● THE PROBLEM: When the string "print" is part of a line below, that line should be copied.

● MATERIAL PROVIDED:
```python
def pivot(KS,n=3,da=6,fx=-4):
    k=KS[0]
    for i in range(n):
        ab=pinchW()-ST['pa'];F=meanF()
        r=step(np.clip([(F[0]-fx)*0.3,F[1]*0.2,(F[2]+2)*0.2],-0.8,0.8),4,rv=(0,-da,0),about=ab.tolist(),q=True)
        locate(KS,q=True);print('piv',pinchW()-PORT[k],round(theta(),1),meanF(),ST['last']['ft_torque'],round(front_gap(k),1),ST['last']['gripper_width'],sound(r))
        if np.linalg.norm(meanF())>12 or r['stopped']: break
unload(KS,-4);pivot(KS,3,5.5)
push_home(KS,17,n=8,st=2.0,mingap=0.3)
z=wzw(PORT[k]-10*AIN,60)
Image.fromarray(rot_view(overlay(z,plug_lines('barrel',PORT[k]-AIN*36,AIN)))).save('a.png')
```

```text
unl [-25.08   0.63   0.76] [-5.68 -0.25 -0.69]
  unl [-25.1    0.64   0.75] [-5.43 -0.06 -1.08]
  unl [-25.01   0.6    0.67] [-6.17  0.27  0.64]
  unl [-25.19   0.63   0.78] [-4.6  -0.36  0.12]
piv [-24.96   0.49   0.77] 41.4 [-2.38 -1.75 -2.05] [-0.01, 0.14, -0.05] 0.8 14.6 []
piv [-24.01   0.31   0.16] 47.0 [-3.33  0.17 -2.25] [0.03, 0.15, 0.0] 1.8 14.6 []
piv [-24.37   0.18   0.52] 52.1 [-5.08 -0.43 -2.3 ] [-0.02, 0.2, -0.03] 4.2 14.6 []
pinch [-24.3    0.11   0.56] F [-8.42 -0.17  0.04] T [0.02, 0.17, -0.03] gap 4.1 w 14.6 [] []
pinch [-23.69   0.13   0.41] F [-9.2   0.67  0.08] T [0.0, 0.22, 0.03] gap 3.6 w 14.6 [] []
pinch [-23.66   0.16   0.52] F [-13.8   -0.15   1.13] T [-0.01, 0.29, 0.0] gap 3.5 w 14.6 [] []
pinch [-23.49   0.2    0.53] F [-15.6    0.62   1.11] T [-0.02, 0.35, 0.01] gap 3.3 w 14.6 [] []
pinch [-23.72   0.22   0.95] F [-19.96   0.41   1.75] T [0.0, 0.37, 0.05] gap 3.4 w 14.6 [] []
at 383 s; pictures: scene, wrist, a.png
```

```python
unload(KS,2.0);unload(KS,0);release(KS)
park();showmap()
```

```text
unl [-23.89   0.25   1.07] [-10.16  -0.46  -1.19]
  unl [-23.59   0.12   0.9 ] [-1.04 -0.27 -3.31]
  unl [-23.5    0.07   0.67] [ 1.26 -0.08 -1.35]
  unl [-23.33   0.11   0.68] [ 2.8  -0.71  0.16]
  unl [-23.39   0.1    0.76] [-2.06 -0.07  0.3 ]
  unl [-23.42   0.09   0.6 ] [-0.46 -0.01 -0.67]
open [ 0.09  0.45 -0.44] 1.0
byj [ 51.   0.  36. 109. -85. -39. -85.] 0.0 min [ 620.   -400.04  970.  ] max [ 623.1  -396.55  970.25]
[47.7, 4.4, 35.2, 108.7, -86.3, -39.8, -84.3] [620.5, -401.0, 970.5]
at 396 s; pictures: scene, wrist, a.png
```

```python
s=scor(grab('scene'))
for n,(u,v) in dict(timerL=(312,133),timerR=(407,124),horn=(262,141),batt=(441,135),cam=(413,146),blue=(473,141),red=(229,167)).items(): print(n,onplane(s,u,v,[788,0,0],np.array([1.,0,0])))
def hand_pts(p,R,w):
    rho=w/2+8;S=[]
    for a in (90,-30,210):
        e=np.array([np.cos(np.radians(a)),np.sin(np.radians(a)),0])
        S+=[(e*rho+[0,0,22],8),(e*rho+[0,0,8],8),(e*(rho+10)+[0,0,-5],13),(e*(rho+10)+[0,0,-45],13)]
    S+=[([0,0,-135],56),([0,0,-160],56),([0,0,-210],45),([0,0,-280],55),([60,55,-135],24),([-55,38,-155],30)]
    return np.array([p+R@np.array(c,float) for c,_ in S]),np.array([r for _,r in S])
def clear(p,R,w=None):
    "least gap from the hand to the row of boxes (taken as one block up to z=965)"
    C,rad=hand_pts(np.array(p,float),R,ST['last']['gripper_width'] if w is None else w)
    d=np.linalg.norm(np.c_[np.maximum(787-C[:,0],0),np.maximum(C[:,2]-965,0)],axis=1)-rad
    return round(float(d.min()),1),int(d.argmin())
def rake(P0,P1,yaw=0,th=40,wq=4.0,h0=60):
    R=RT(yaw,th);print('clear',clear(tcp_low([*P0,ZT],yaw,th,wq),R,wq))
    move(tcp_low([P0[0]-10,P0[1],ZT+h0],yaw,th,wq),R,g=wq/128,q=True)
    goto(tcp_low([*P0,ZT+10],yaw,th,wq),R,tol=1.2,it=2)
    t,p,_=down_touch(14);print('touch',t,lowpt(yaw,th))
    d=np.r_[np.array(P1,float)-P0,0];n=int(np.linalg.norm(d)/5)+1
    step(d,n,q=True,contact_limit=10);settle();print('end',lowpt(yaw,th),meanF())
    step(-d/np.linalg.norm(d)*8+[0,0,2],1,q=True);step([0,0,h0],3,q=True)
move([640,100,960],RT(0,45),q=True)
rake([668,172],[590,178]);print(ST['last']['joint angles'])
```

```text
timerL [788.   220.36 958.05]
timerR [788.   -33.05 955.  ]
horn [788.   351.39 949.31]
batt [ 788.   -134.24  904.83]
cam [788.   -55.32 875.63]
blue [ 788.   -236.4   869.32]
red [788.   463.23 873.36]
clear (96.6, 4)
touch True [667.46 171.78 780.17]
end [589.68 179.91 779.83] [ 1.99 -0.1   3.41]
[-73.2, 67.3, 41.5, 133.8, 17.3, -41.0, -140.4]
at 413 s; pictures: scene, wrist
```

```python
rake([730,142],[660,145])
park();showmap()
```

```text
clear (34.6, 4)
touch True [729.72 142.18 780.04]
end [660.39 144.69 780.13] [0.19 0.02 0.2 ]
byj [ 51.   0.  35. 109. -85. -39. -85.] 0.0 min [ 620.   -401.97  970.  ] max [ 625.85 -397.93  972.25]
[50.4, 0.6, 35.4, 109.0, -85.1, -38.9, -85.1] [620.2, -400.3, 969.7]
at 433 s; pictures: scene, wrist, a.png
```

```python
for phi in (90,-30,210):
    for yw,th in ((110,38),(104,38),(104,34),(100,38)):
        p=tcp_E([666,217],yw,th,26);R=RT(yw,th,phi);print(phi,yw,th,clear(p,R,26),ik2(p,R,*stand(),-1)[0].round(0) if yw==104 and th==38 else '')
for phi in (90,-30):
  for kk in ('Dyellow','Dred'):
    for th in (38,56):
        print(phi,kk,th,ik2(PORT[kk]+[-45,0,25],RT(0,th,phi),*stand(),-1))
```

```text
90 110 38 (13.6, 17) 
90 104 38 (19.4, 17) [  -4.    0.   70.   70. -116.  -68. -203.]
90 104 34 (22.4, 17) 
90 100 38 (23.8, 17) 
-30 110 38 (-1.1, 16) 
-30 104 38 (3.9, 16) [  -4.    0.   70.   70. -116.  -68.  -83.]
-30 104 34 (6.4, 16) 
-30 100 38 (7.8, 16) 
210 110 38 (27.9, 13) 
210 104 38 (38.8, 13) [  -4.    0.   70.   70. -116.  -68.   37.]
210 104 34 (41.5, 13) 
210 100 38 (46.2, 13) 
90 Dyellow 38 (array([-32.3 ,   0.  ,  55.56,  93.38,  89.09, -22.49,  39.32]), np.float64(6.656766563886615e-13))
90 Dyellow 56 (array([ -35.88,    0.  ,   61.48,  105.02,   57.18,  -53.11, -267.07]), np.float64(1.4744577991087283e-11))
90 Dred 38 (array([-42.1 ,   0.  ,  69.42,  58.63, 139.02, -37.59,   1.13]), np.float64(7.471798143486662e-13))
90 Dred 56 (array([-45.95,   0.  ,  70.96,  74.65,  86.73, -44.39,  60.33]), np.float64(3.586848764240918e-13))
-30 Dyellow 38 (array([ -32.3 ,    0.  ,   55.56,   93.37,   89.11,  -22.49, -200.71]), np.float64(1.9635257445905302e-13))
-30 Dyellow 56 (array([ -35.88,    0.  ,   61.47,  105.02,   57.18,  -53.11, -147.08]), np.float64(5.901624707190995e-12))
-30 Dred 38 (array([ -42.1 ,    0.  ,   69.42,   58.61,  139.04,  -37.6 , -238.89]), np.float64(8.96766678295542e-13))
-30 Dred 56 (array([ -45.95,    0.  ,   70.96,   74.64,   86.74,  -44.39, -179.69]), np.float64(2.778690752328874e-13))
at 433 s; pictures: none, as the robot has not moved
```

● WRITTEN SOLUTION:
        locate(KS,q=True);print('piv',pinchW()-PORT[k],round(theta(),1),meanF(),ST['last']['ft_torque'],round(front_gap(k),1),ST['last']['gripper_width'],sound(r))
for n,(u,v) in dict(timerL=(312,133),timerR=(407,124),horn=(262,141),batt=(441,135),cam=(413,146),blue=(473,141),red=(229,167)).items(): print(n,onplane(s,u,v,[788,0,0],np.array([1.,0,0])))
    R=RT(yaw,th);print('clear',clear(tcp_low([*P0,ZT],yaw,th,wq),R,wq))
    t,p,_=down_touch(14);print('touch',t,lowpt(yaw,th))
    step(d,n,q=True,contact_limit=10);settle();print('end',lowpt(yaw,th),meanF())
rake([668,172],[590,178]);print(ST['last']['joint angles'])
        p=tcp_E([666,217],yw,th,26);R=RT(yw,th,phi);print(phi,yw,th,clear(p,R,26),ik2(p,R,*stand(),-1)[0].round(0) if yw==104 and th==38 else '')
        print(phi,kk,th,ik2(PORT[kk]+[-45,0,25],RT(0,th,phi),*stand(),-1))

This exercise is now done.